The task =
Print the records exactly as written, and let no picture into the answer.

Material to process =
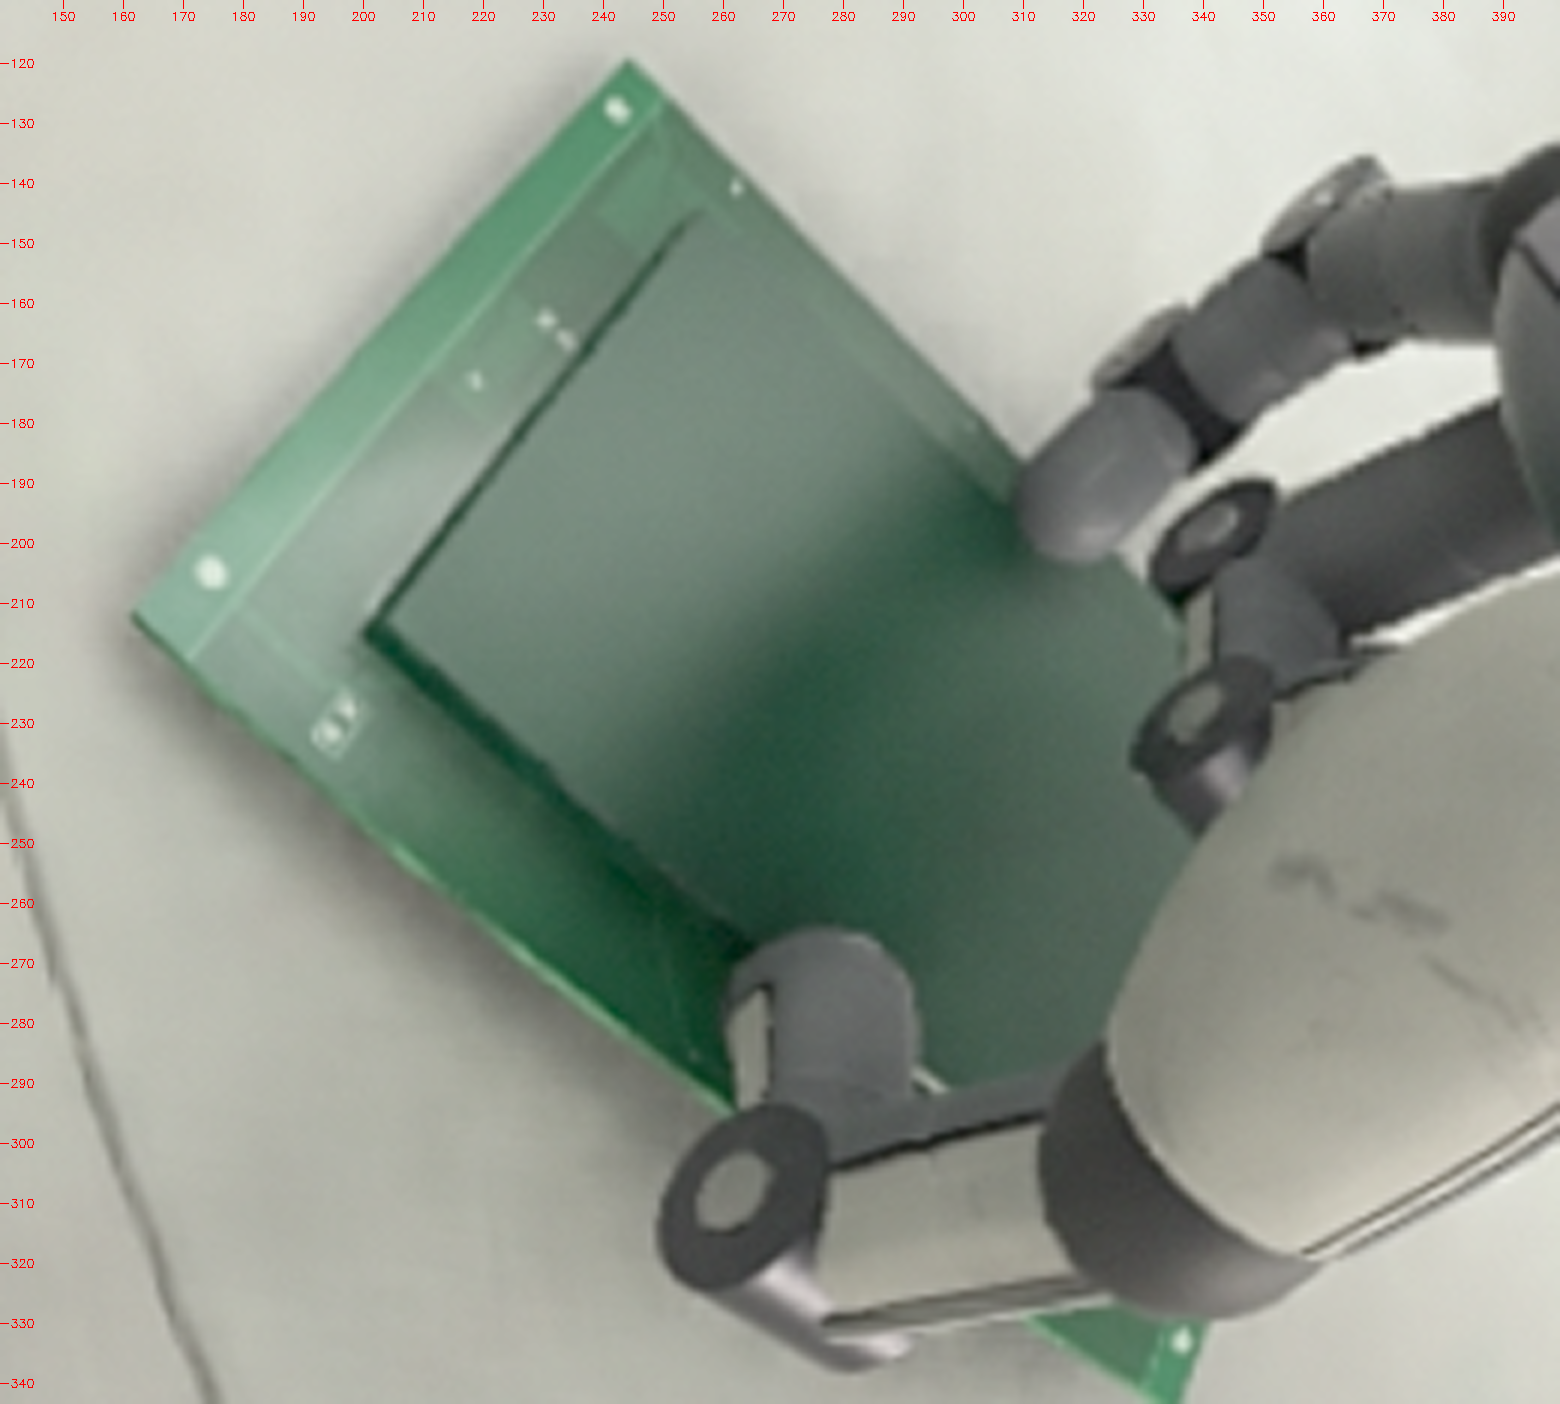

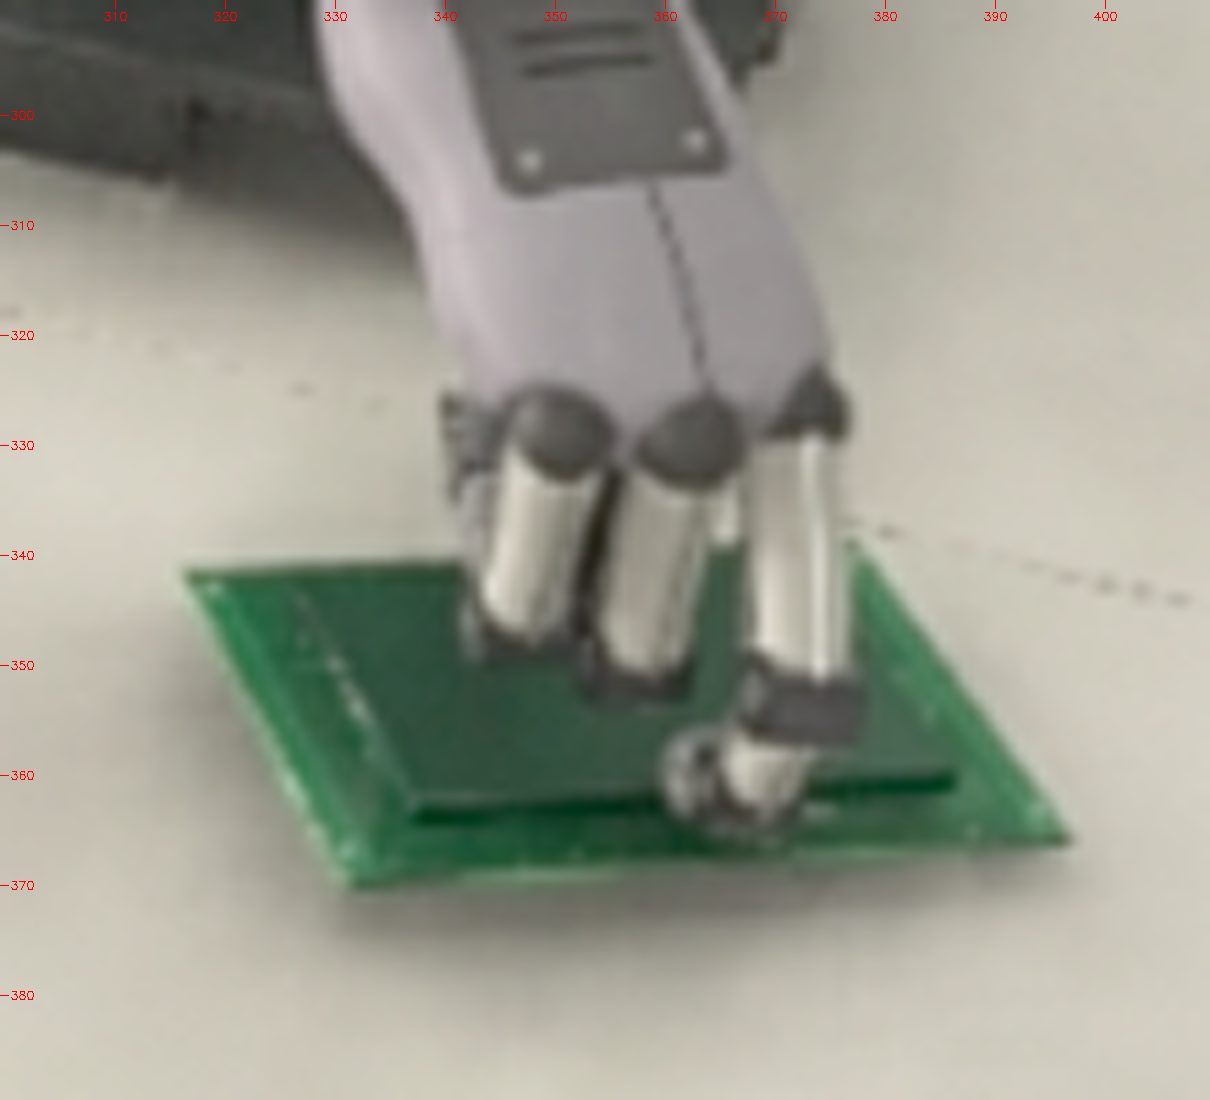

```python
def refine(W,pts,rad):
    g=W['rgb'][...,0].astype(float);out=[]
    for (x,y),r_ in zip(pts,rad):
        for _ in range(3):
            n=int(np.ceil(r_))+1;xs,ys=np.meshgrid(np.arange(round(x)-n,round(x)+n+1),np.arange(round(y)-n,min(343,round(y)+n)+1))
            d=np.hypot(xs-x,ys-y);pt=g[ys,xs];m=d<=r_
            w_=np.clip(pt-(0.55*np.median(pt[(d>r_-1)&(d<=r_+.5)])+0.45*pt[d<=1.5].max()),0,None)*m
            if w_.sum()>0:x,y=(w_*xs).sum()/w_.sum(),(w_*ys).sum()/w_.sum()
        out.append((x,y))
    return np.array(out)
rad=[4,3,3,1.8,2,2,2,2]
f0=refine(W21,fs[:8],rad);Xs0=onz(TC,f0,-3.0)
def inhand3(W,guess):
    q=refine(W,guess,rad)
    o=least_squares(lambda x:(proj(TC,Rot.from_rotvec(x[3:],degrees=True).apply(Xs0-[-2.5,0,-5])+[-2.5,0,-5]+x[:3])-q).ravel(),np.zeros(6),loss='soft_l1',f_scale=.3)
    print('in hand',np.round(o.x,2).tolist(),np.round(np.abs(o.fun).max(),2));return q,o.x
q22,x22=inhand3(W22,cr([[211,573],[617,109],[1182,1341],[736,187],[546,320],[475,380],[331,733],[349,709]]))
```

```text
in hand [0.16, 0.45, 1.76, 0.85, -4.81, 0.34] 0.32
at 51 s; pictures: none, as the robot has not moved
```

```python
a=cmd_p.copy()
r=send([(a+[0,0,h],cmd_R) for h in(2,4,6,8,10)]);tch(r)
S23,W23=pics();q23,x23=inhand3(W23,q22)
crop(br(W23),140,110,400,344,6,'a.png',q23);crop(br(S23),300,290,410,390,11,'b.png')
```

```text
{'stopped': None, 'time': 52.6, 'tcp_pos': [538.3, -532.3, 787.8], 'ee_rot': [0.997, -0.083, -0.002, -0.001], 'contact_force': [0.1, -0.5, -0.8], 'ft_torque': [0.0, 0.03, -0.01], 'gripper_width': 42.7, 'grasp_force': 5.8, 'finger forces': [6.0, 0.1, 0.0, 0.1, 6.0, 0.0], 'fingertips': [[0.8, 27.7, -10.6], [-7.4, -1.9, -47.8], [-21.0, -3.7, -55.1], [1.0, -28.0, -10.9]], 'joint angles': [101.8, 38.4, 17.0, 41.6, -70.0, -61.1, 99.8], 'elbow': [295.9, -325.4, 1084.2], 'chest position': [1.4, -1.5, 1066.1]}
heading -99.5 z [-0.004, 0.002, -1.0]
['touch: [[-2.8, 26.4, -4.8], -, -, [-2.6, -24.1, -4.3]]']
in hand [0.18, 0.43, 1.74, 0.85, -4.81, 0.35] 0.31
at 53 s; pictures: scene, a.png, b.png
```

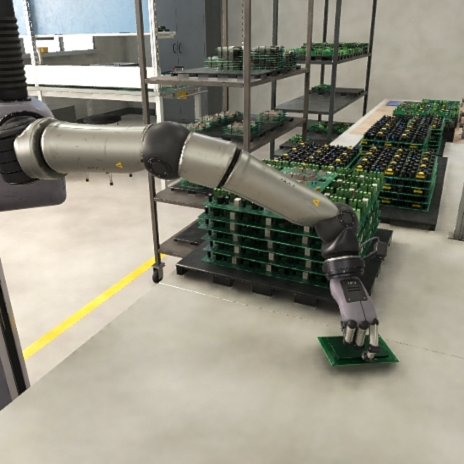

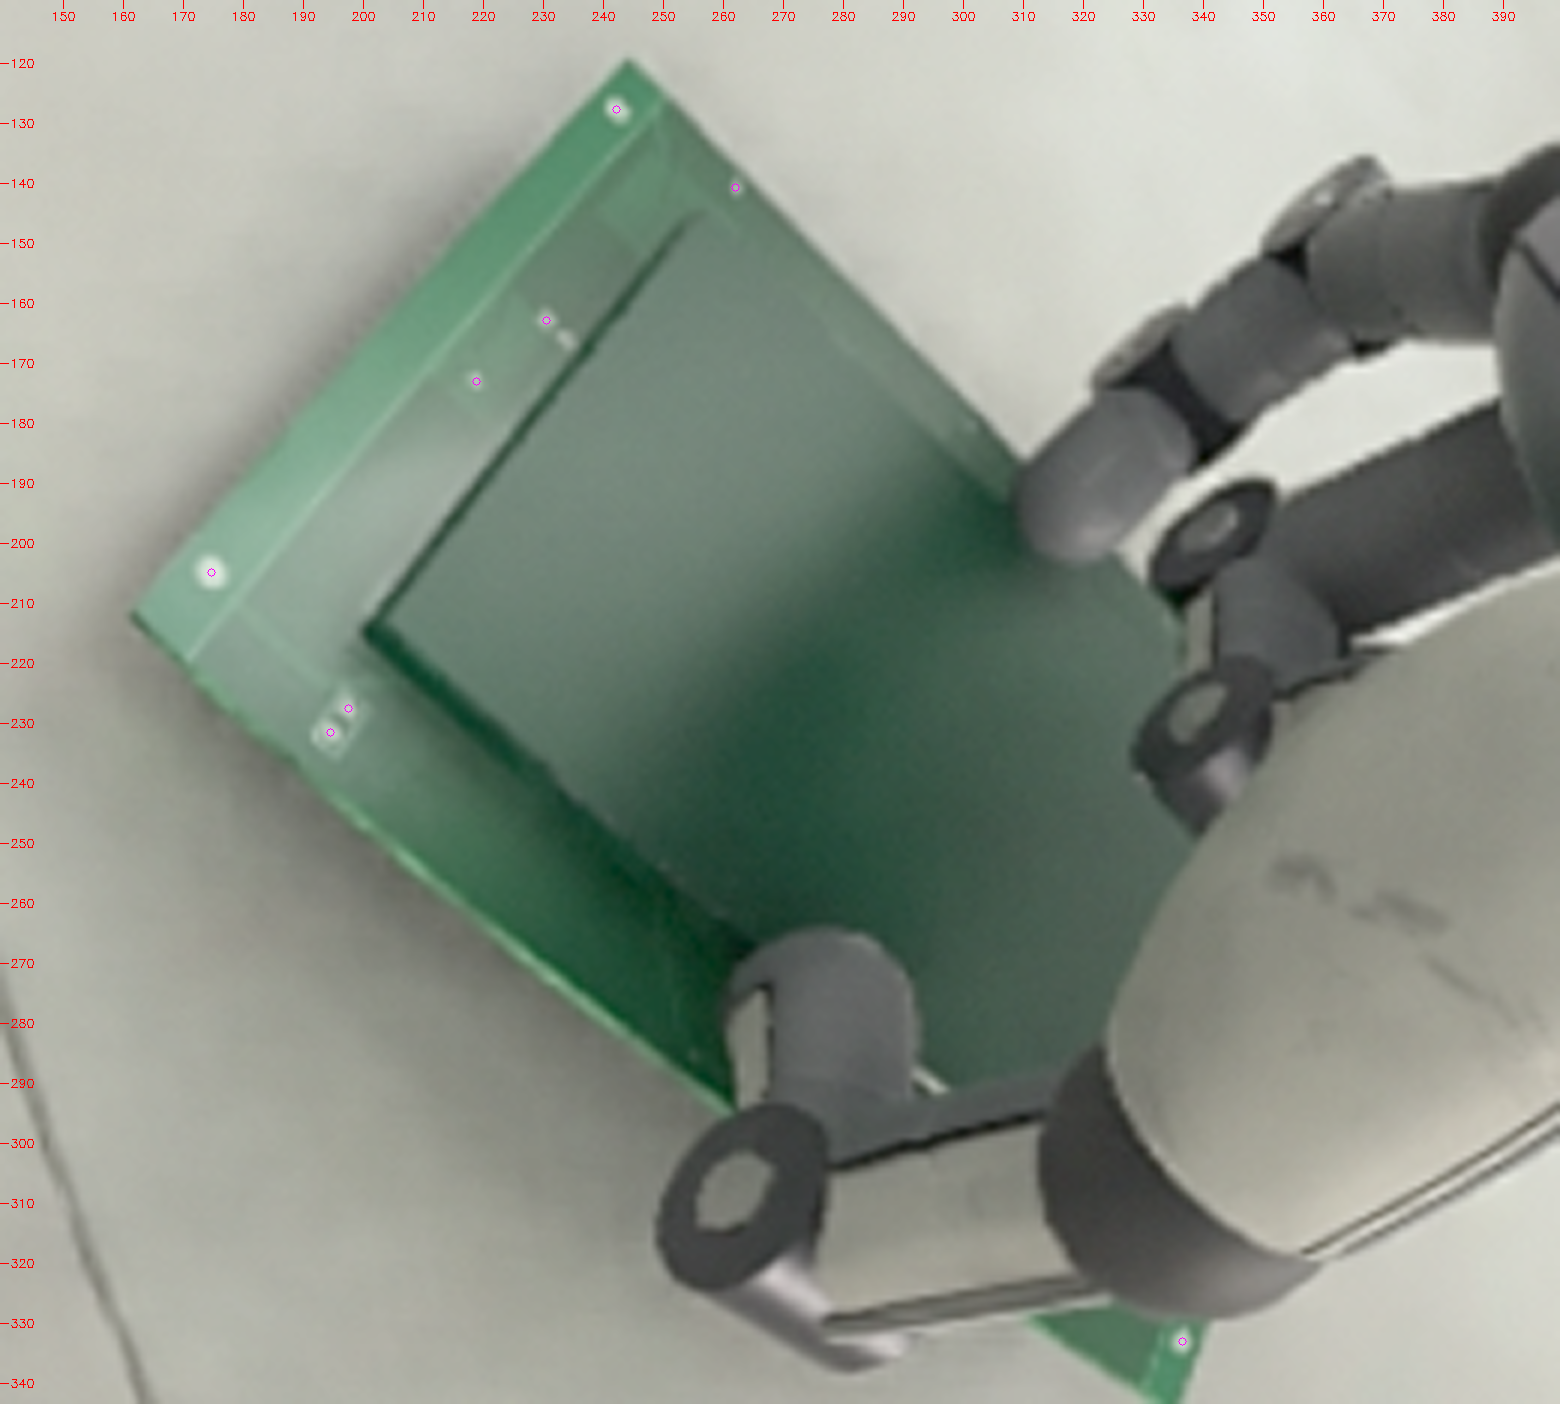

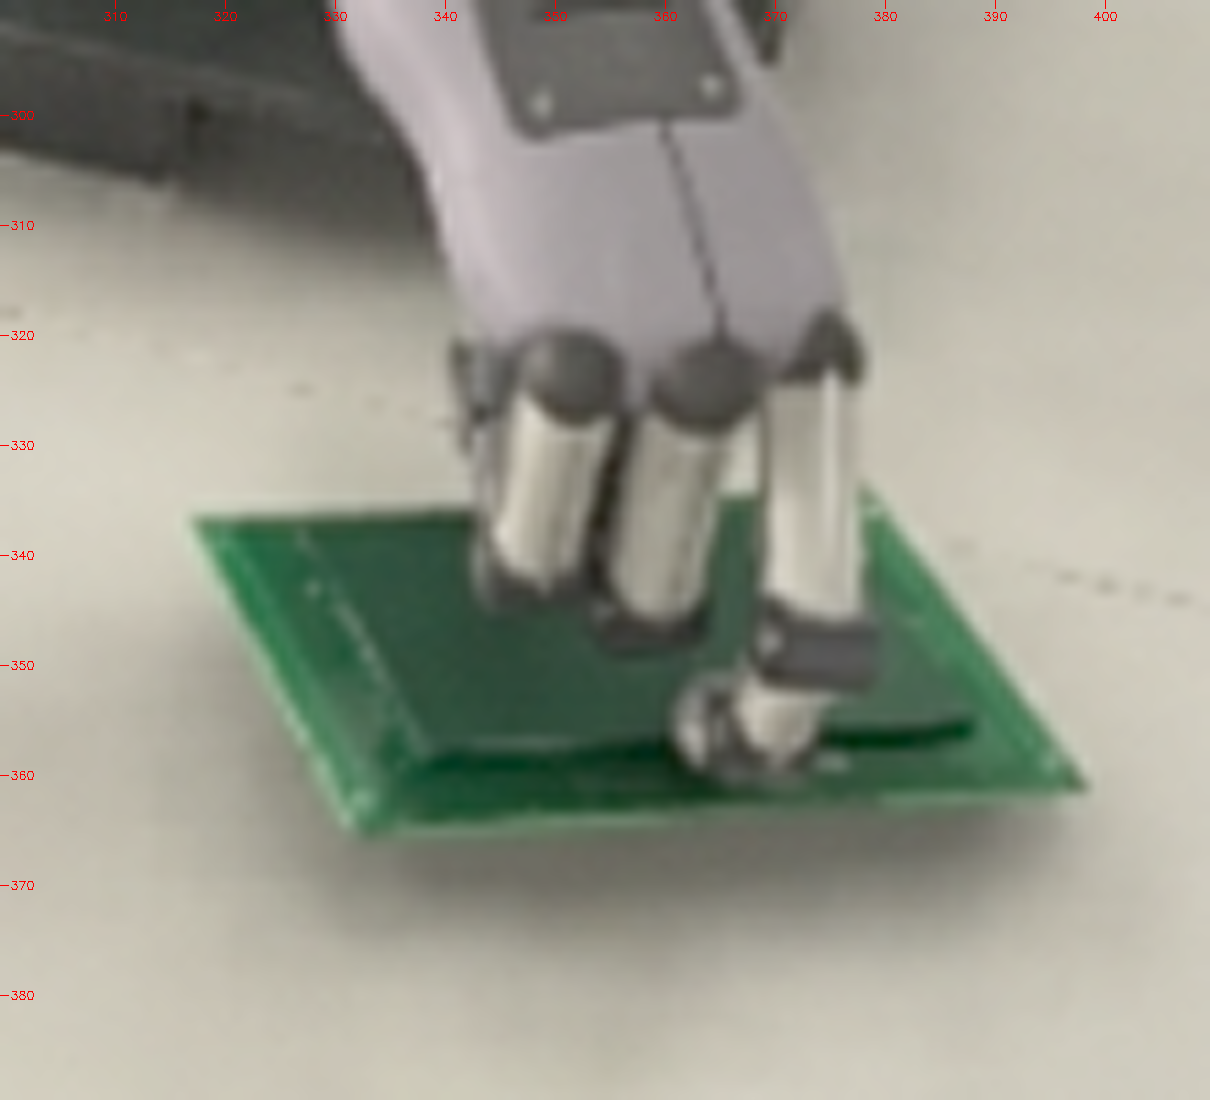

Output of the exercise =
```python
def refine(W,pts,rad):
    g=W['rgb'][...,0].astype(float);out=[]
    for (x,y),r_ in zip(pts,rad):
        for _ in range(3):
            n=int(np.ceil(r_))+1;xs,ys=np.meshgrid(np.arange(round(x)-n,round(x)+n+1),np.arange(round(y)-n,min(343,round(y)+n)+1))
            d=np.hypot(xs-x,ys-y);pt=g[ys,xs];m=d<=r_
            w_=np.clip(pt-(0.55*np.median(pt[(d>r_-1)&(d<=r_+.5)])+0.45*pt[d<=1.5].max()),0,None)*m
            if w_.sum()>0:x,y=(w_*xs).sum()/w_.sum(),(w_*ys).sum()/w_.sum()
        out.append((x,y))
    return np.array(out)
rad=[4,3,3,1.8,2,2,2,2]
f0=refine(W21,fs[:8],rad);Xs0=onz(TC,f0,-3.0)
def inhand3(W,guess):
    q=refine(W,guess,rad)
    o=least_squares(lambda x:(proj(TC,Rot.from_rotvec(x[3:],degrees=True).apply(Xs0-[-2.5,0,-5])+[-2.5,0,-5]+x[:3])-q).ravel(),np.zeros(6),loss='soft_l1',f_scale=.3)
    print('in hand',np.round(o.x,2).tolist(),np.round(np.abs(o.fun).max(),2));return q,o.x
q22,x22=inhand3(W22,cr([[211,573],[617,109],[1182,1341],[736,187],[546,320],[475,380],[331,733],[349,709]]))
```

```text
in hand [0.16, 0.45, 1.76, 0.85, -4.81, 0.34] 0.32
at 51 s; pictures: none, as the robot has not moved
```

```python
a=cmd_p.copy()
r=send([(a+[0,0,h],cmd_R) for h in(2,4,6,8,10)]);tch(r)
S23,W23=pics();q23,x23=inhand3(W23,q22)
crop(br(W23),140,110,400,344,6,'a.png',q23);crop(br(S23),300,290,410,390,11,'b.png')
```

```text
{'stopped': None, 'time': 52.6, 'tcp_pos': [538.3, -532.3, 787.8], 'ee_rot': [0.997, -0.083, -0.002, -0.001], 'contact_force': [0.1, -0.5, -0.8], 'ft_torque': [0.0, 0.03, -0.01], 'gripper_width': 42.7, 'grasp_force': 5.8, 'finger forces': [6.0, 0.1, 0.0, 0.1, 6.0, 0.0], 'fingertips': [[0.8, 27.7, -10.6], [-7.4, -1.9, -47.8], [-21.0, -3.7, -55.1], [1.0, -28.0, -10.9]], 'joint angles': [101.8, 38.4, 17.0, 41.6, -70.0, -61.1, 99.8], 'elbow': [295.9, -325.4, 1084.2], 'chest position': [1.4, -1.5, 1066.1]}
heading -99.5 z [-0.004, 0.002, -1.0]
['touch: [[-2.8, 26.4, -4.8], -, -, [-2.6, -24.1, -4.3]]']
in hand [0.18, 0.43, 1.74, 0.85, -4.81, 0.35] 0.31
at 53 s; pictures: scene, a.png, b.png
```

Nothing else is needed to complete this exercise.